Die Entscheidung ist m.E. unzutreffend.
Soweit sich das LG auf die Entstehungsgeschichte der Vorbem. 2.3 Abs. 3 VV beruft, sei darauf hingewiesen, dass der Gesetzgeber ursprünglich nicht einmal die Mitwirkung bei der Gestaltung von Verträgen als Geschäftstätigkeit ansehen wollte, sondern auch dies der Beratung zugeordnet werden sollte. Erst im Laufe des Gesetzgebungsverfahrens ist dann für das Mitwirken bei der Gestaltung von Verträgen die Vorbem. 2.3 Abs. 3 VV erweitert worden. Von daher ist die Unterstellung, die Geschäftsgebühr solle auch weiterhin das Entwerfen von Urkunden abdecken, unzutreffend.
Vorbem. 2.3 Abs. 3 VV spricht ausdrücklich von der Mitwirkung bei der Gestaltung von "Verträgen". Bei zwei einzelnen Testamenten handelt es sich aber ebenso wenig um einen Vertrag, wie bei einem wechselbezüglichen Testament. Die anders lautende Interpretation des LG Wiesbaden stellt das BGB auf den Kopf. In § 1941 BGB ist ausdrücklich der Erbvertrag und in § 1937 BGB ausdrücklich das Testament (als einseitige Verfügung) vorgesehen. Wenn die Parteien nun aber keinen Erbvertrag, sondern zwei wechselbezügliche Testamente wollen, dann ist dies hinzunehmen. Der Auftrag der Parteien ist dann eben gerade nicht auf die Gestaltung eines Vertrages gerichtet und fällt damit in den Bereich der Beratungsgebühr.
Der Entwurf von Testamenten erfüllt nicht die Voraussetzungen der Vorbem. 2.3 Abs. 3 VV. Es handelt sich vielmehr um eine reine Tätigkeit im Innenverhältnis, die zwischen Anwalt und Auftraggeber stattfindet. Es fehlt an der Außenwirkung, so dass damit keine Geschäftsgebühr vorliegt.

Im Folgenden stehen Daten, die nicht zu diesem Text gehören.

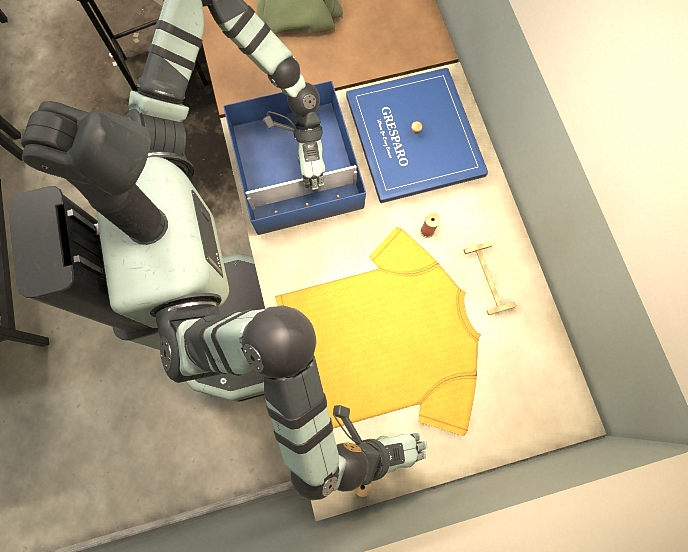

Diese klare Abgrenzung zwischen Urkunde und Vertrag läuft auch nicht den Interessen der Anwaltschaft zuwider; im Gegenteil. Während für die Geschäftsgebühr ein Gebührenrahmen von 0,5 bis maximal 2,5 vorgesehen ist und sich diese Gebühr zwingend nach dem Gegenstandswert richtet, also nach dem gegenwärtigen Vermögen der bzw. des Verfügenden (§ 23 Abs. 3 S. 1 RVG i.V.m. § 102 Abs. 1 GNotKG), kann und soll die Höhe der Vergütung für eine Beratung vom Anwalt mit dem Auftraggeber frei ausgehandelt werden (§ 34 Abs. 1 S. 1 RVG), und zwar ohne dass die strengen Voraussetzungen des § 3a Abs. 1 S. 1 u. 2 RVG erfüllt werden müssen (§ 3a Abs. 1 S. 4 RVG). Die Gestaltung der Vergütung ist hier flexibel möglich und kann sich an Aufwand, Schwierigkeit und Haftung orientieren. Auch bei (derzeit u. U. noch) geringen Vermögenswerten kann nämlich der Aufwand für die Erstellung eines Testaments erheblich sein und sich mit einer Geschäftsgebühr nicht abdecken lassen.
Praxistipp
In Anbetracht der unklaren Rechtslage ist ein Anwalt, der im Rahmen der Testamentsgestaltung tätig wird, gut beraten, mit dem Mandanten eine Vereinbarung zu treffen, um jeglichen Abrechnungsproblemen aus dem Weg zu gehen.